Recently the Supreme Court heard what was potentially the most consequential student speech case since Tinker v. Des Moines in 1969. The debate over whether schools can punish off-campus speech has been discussed since the advent of the internet, and more specifically, since the appearance of social media. Since the creation of MySpace, students have been increasingly living on social media platforms, and the COVID-19 lockdowns only made their devotion to it worse.
State courts are split over the issue of whether Tinker’s ruling applies to regulating student speech outside the schoolhouse gate. On June 23, 2021, the Supreme Court ruled (sort of) that Tinker’s ruling does not apply to speech off school grounds. In Mahanoy Area School District v. Levy, the justices concluded in an 8-1 decision that the Mahanoy Area School District in Schuylkill County violated Brandi Levy’s First Amendment rights by suspending her for a Snapchat post she sent from a neighborhood convenience store. “In May 2017, when she was 14, Ms. Levy made a Snapchat post after an unsuccessful try-out for the school’s varsity team. She uploaded it while at a convenience store in Mahanoy City. The post featured a picture of her and a friend raising their middle fingers, with a profanity-laden caption voicing her displeasure at cheerleading, school, softball, and ‘everything.’ In another post, she questioned another girl’s selection to the cheerleading squad.”
Some administrators believe the Court’s ruling is the most pivotal they have encountered as educators. They had hoped the Court would capitalize on this opportunity by offering clear guidelines to administrators, who are constantly embattled by the issue of social media and the influence it has on their campuses—regardless of where or when it is posted. Unfortunately, the Court did not provide that guidance in its ruling.
Justice Breyer, who penned the majority, offered some hypothetical examples for schools where legal interests remain high in the area of bullying, harassment, and threats of violence, but he left the margin wide in terms of what online behavior “materially disrupts classwork or involves substantial disorder or invasion of the rights of others.” (393 U.S., at 513.)
Although arguments were made that the location of the student speech is irrelevant due to the ubiquitous nature of the internet, the Court emphasized that the location of student speech off school grounds and the resulting low level of disruption on school grounds meant that a ruling against Levy could not be supported.
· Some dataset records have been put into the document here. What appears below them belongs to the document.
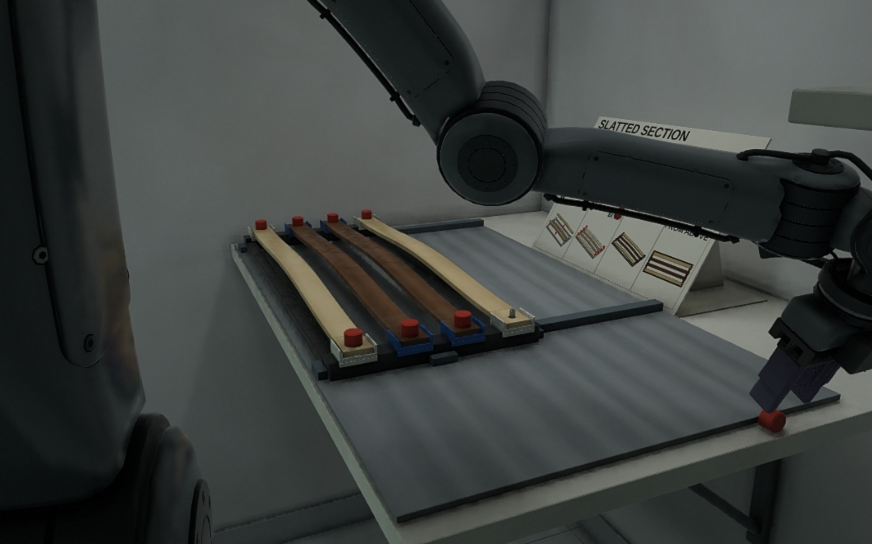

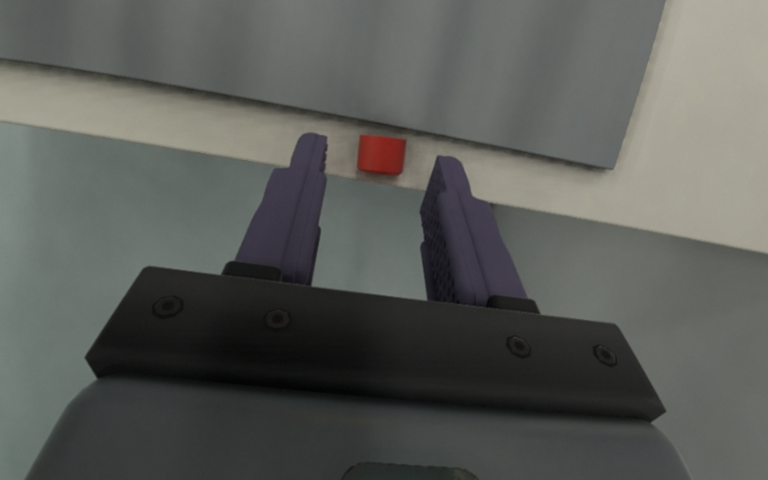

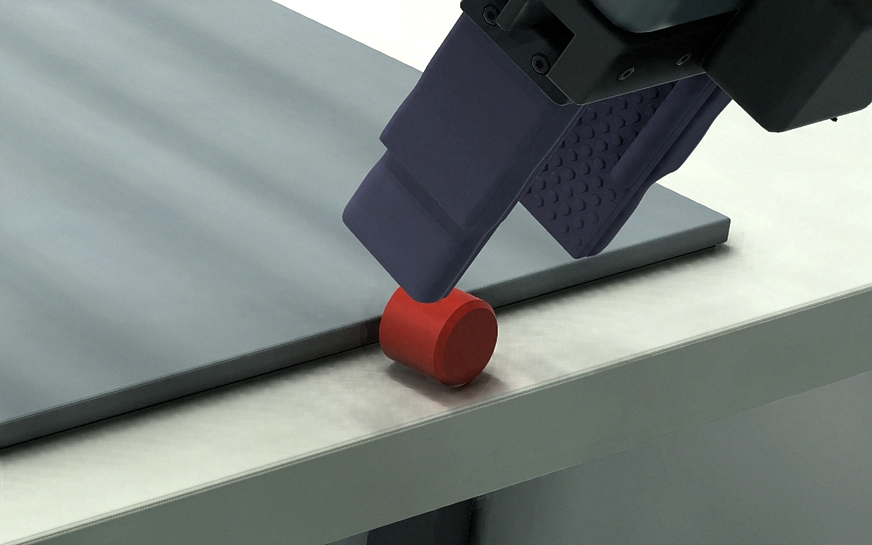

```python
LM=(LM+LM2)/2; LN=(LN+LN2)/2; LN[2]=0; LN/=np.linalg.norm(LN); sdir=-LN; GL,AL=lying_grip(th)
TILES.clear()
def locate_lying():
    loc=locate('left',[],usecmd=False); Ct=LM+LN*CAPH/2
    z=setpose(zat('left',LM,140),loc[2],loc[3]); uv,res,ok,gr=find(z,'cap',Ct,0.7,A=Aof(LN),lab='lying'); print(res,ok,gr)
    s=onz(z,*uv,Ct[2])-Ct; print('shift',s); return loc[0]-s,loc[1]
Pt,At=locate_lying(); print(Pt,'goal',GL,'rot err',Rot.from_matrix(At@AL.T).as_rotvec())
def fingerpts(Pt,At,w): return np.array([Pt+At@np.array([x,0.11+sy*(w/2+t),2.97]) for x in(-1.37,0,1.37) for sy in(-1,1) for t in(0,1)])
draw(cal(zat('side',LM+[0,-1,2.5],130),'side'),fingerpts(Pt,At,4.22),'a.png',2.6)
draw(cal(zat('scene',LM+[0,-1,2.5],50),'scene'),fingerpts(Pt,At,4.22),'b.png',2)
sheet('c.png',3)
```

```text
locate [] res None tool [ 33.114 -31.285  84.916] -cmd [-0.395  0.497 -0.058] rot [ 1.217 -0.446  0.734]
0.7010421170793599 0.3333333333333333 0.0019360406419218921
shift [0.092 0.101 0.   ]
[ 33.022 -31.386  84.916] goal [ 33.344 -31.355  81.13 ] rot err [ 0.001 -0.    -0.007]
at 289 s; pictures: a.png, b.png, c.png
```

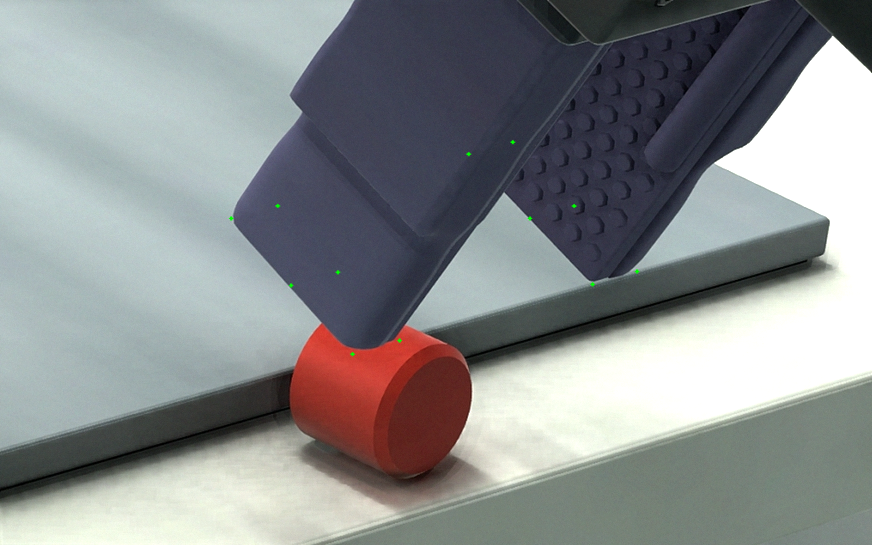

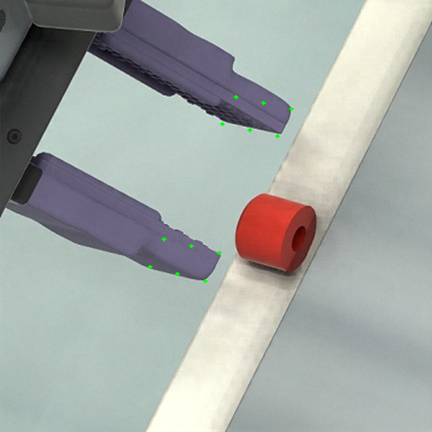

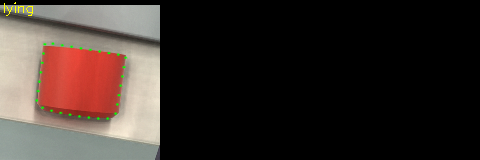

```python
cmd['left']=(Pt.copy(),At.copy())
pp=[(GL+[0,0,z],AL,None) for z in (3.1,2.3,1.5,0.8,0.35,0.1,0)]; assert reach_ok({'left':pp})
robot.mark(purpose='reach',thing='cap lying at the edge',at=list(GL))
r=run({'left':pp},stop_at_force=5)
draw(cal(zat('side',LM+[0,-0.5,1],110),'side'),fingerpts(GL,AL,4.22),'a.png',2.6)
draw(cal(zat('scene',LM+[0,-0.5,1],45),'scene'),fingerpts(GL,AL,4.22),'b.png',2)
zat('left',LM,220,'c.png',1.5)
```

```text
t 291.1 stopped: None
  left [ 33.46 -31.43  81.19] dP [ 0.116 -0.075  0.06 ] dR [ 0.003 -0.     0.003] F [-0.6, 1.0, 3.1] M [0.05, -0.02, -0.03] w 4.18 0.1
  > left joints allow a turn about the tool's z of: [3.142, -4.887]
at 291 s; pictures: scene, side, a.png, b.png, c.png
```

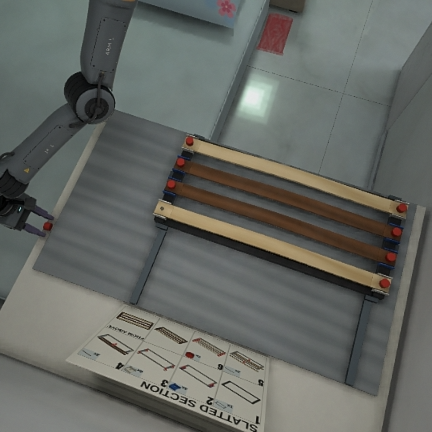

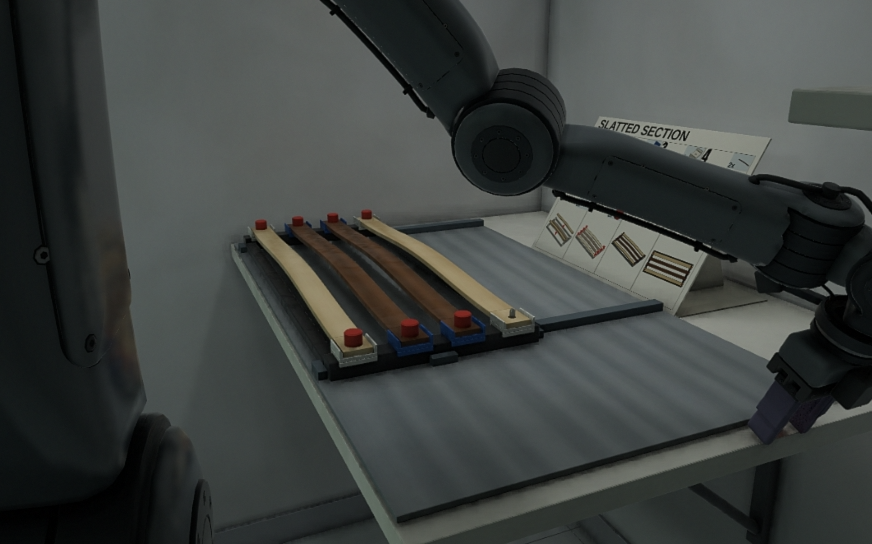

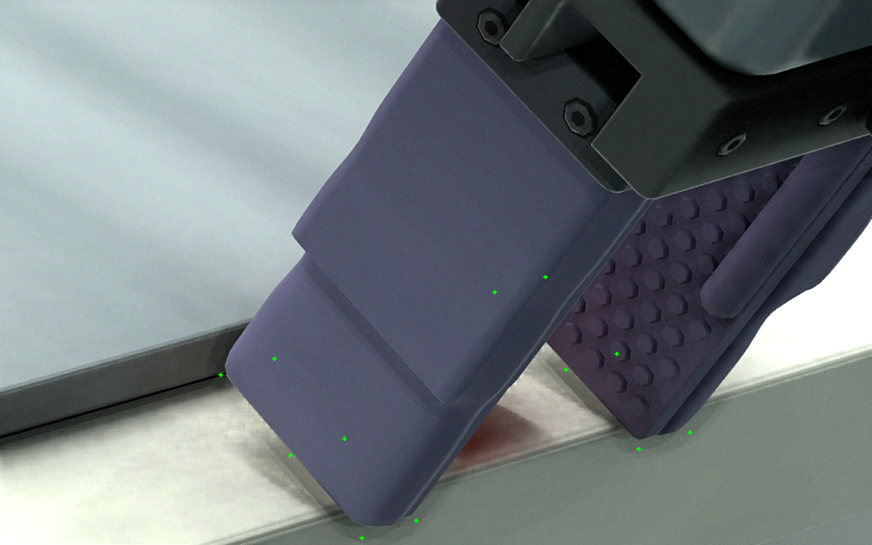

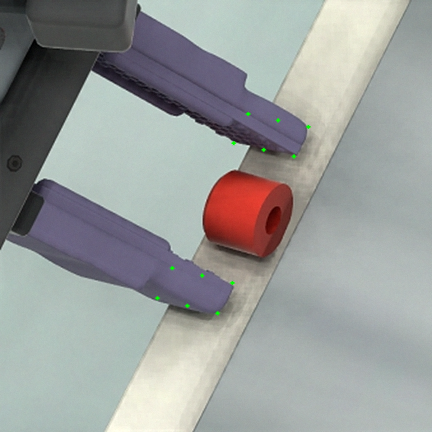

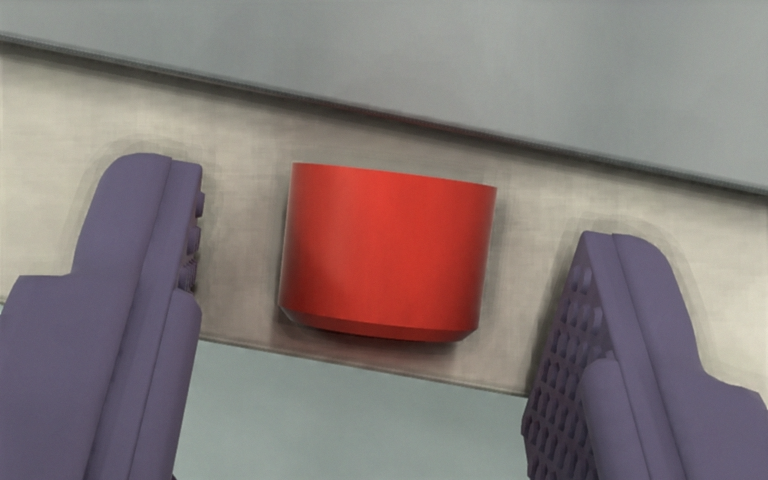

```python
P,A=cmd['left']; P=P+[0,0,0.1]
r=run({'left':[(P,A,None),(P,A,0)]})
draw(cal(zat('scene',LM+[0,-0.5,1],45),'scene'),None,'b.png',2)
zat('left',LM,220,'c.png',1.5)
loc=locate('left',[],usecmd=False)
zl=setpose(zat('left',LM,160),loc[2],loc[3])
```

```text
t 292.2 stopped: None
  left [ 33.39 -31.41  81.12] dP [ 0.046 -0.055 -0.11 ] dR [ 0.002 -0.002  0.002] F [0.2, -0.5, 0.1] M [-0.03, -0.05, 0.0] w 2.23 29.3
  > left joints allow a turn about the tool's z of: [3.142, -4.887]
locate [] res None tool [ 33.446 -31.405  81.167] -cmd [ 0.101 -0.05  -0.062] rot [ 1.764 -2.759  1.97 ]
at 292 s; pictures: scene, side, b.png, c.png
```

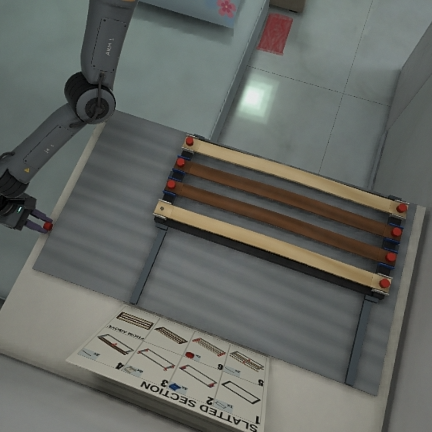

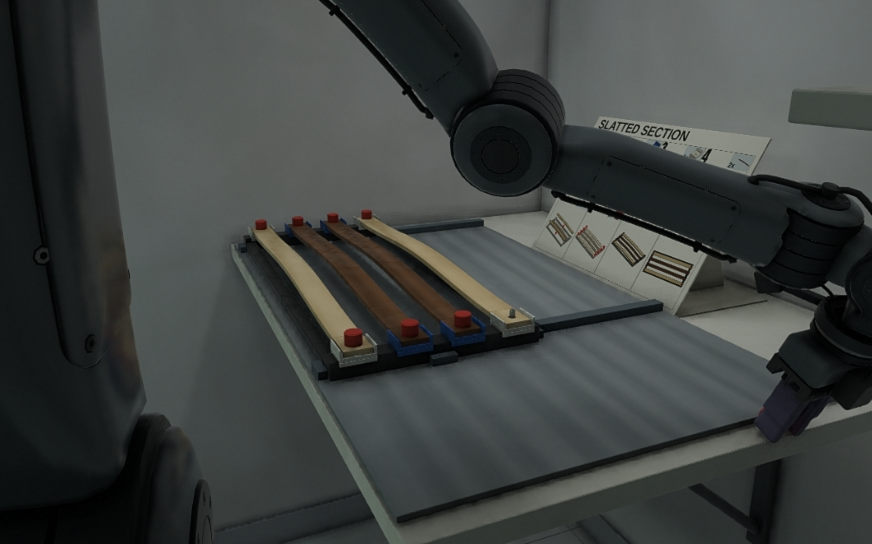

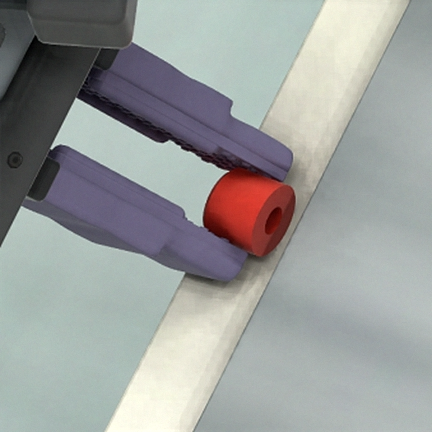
As a result, schools are left with the difficult task of trying to monitor student speech that the Supreme Court effectively laid out as “serious or severe bullying or harassment targeting particular individuals; threats aimed at teachers or other students; the failure to follow rules concerning lessons, the writing of papers, the use of computers, or participation in other online school activities; and breaches of school security devices, including material maintained within school computers.” This effectively means that the onus is on schools to determine when issues will “materially disrupt” the classroom. The wrong determination could leave them open to lawsuits.
Schools will need to pay attention to the emotional shifts on campus due to online behaviors now more than ever. As a result, the need for online safety education and the technology to monitor online behavior will be greater than ever before. Unfortunately, educators do not have the time or the training to monitor these safety protocols—they will need to outsource the work to experts. Will there be additional costs that impact their overall budgets? Sure. But the impact will be substantially lighter than the impact felt from a “Levy-type” lawsuit against the school.